Mimarlar Odası Ankara Şubesi’nin Atatürk Orman Çiftliği arazisine yapılan Cumhurbaşkanlığı yerleşkesiyle ilgili açtığı davada hükümetin görüşünü sunması için verdiği süre bugün sona eriyor. Şube Başkanı Tezcan Karakuş Candan, “Biz AİHM’e yazılı olarak müzakereye açık olduğumuzu bildirdik, hükümet ne bildirdi bilmiyoruz, bizimle herhangi bir iletişimleri olmadı. AİHM bu aşamadan sonra hükümetten savunma isteyecek” dedi.
Mimarlar Odası Ankara Şubesi'nin Atatürk Orman Çiftliği arazisine yapılan Cumhurbaşkanlığı yerleşkesiyle ilgili açtığı davada hükümetin görüşünü sunması için verdiği süre bugün sona eriyor. Şube Başkanı Tezcan Karakuş Candan, "Biz AİHM'e yazılı olarak müzakereye açık olduğumuzu bildirdik, hükümet ne bildirdi bilmiyoruz, bizimle herhangi bir iletişimleri olmadı. AİHM bu aşamadan sonra hükümetten savunma isteyecek" dedi.
Mimarlar Odası Ankara Şubesi, Atatürk Orman Çiftliği arazisine yapılan Cumhurbaşkanlığı yerleşkesiyle ile ilgili açtığı davada iç hukuk yollarını tüketilmesinin ardından 2015 yılın Avrupa İnsan Hakları Mahkemesi'ne (AİHM) başvurmuştu. Şube ve Şube Başkanı Tezcan Karakuş Candan adına yapılan başvuruda AİHM, dava öncesinde taraflara 'dostane çözüm önerisi'nde bulunmuş ve konuyla ilgili görüşlerini istemişti.
AİHM'in görüşlerin iletilmesi için verdiği süre bugün doluyor. Konuyla ilgili yazılı açıklama yapan Şube Başkanı Karakuş Candan, şunları belirtti:
"Atatürk Orman Çiftliği davası, AİHM filitrasyonundan geçti ve hükümetin savunmasının alınmasından önce AİHM, 'Taraflar müzakere etsin ve yargılama süreci başlamadan bu durum çözülsün' çağrısını yaptı ve 22 Temmuz'a kadar süre verdi. Biz AİHM'e yazılı olarak müzakereye açık olduğumuzu bildirdik, hükümet ne bildirdi bilmiyoruz, bizimle herhangi bir iletişimleri olmadı. AİHM bu aşamadan sonra hükümetten savunma isteyecek. AİHM'in taraflara müzakere sürecinde ilettiği soruları cevaplandırdık. Cevabımızda Atatürk Orman Çiftliği dava süreçlerinde yargı kararlarının hiçleştirildiğini ve evrensel hukuk kurallarının ihlal edildiğini ifade ettik. Dileriz ki hükümet adil yargılanma hakkını savunur, 2014 yılında uygulamadığı yürütmeyi durdurma kararını uygular. O günden bugüne geçen süreci de tazmin eder."

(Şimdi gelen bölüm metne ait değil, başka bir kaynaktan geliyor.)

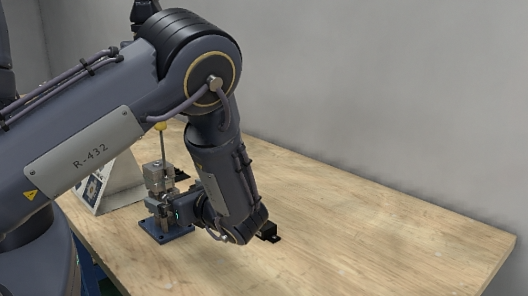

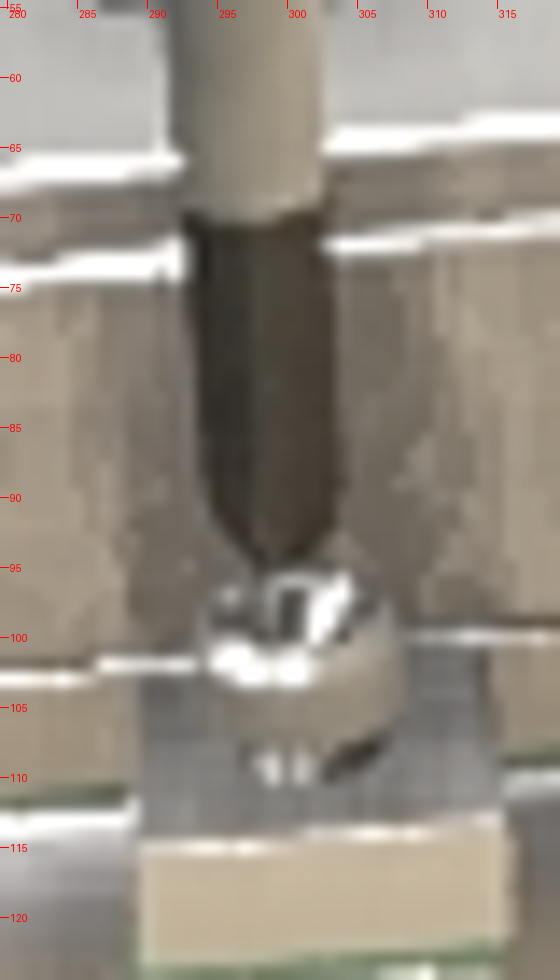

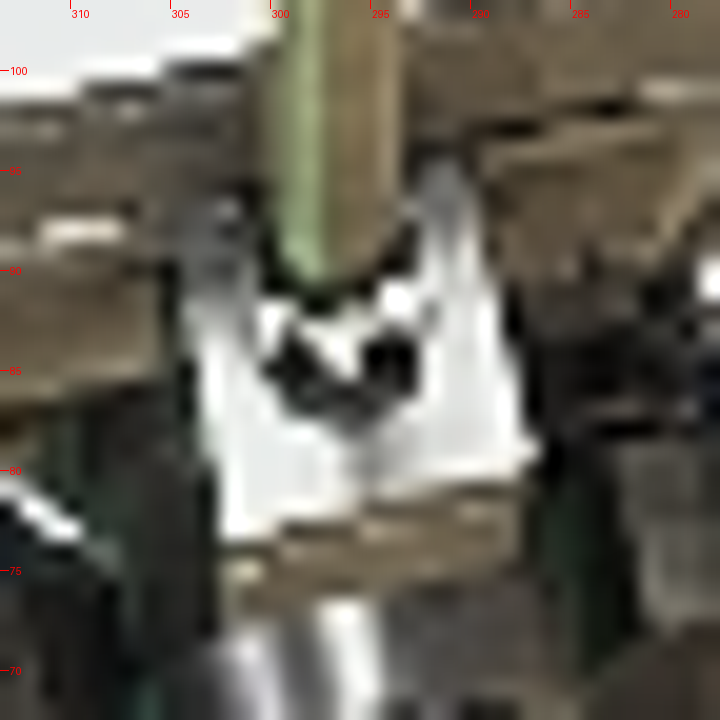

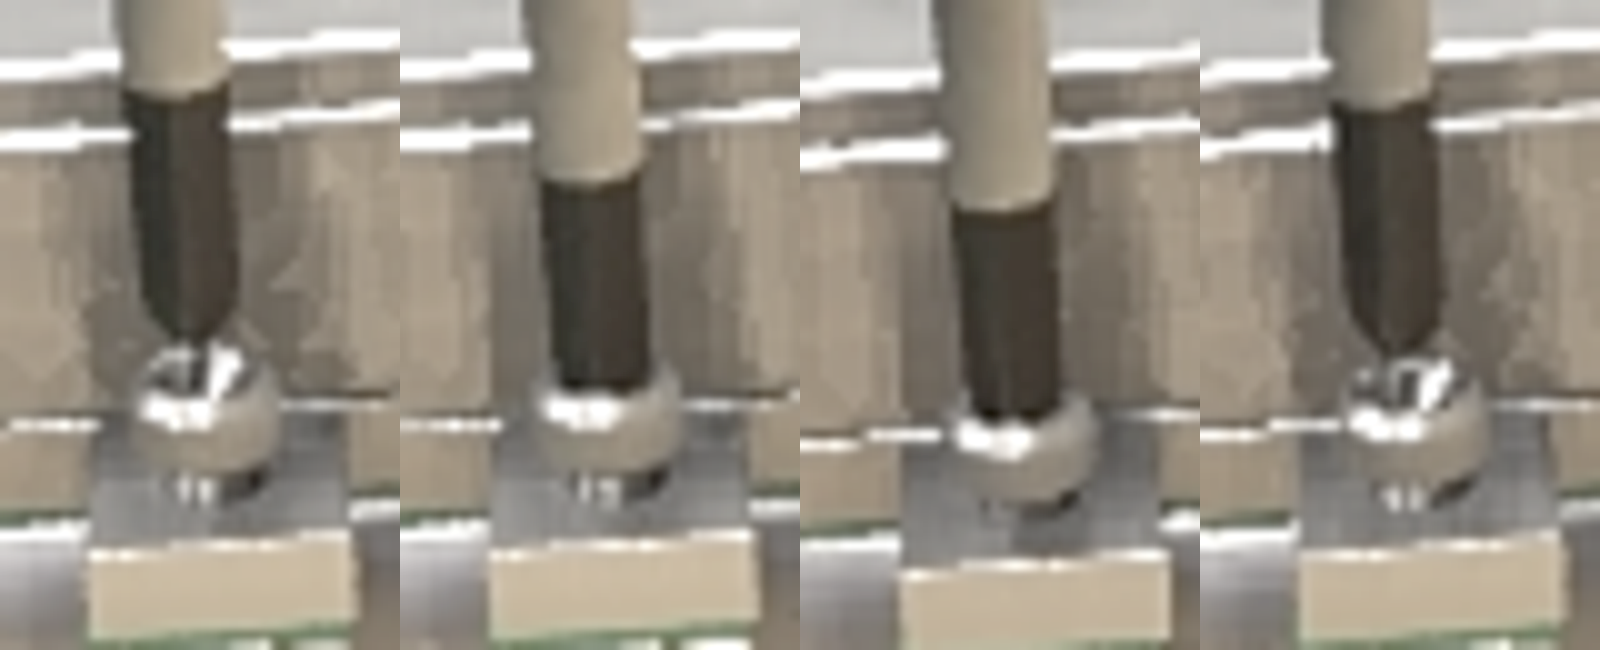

AİHM, hükümete ve Oda'ya görüşlerini sunmak üzere şu soruları sordu:
"1- Sözleşmenin 6. maddesinin 1. bendi, takip edilen davada geçerli şekilde uygulanabilir mi? İlk olarak, Anayasa Mahkemesi, davayı actiopopularis olarak değerlendirerek kişisel mağduriyet nedeniyle bireysel başvuruyu reddederken, idare mahkemelerinin başvurucuların dava açma konusunda menfaatlerini teslim etmesi durumunda başvurucuların medeni hak ve yükümlülükleri açısından söz konusu davayla bağları var mıdır?
2- İş bu davada idare mahkemelerince verilen yürütmenin durdurulması kararlarına uyulmaması, dava sürecine esas yönünden doğrudan bir etki yaratarak başvurucuların adil yargılanma haklarını, hatta bu yargılamalarda incelenen davalarını somut olarak sınırlandırmış mıdır? 6. Maddenin 1. bendinin burada geçerli olduğu varsayılarak; yerel ve/veya merkezi idarelerin, başvurucuların talebi üzerine idare mahkemelerince verilen yürütmenin durdurulması kararını uygulamadığı sürece başvurucular anılan hüküm uyarınca mahkemeye başvurabilirler mi?"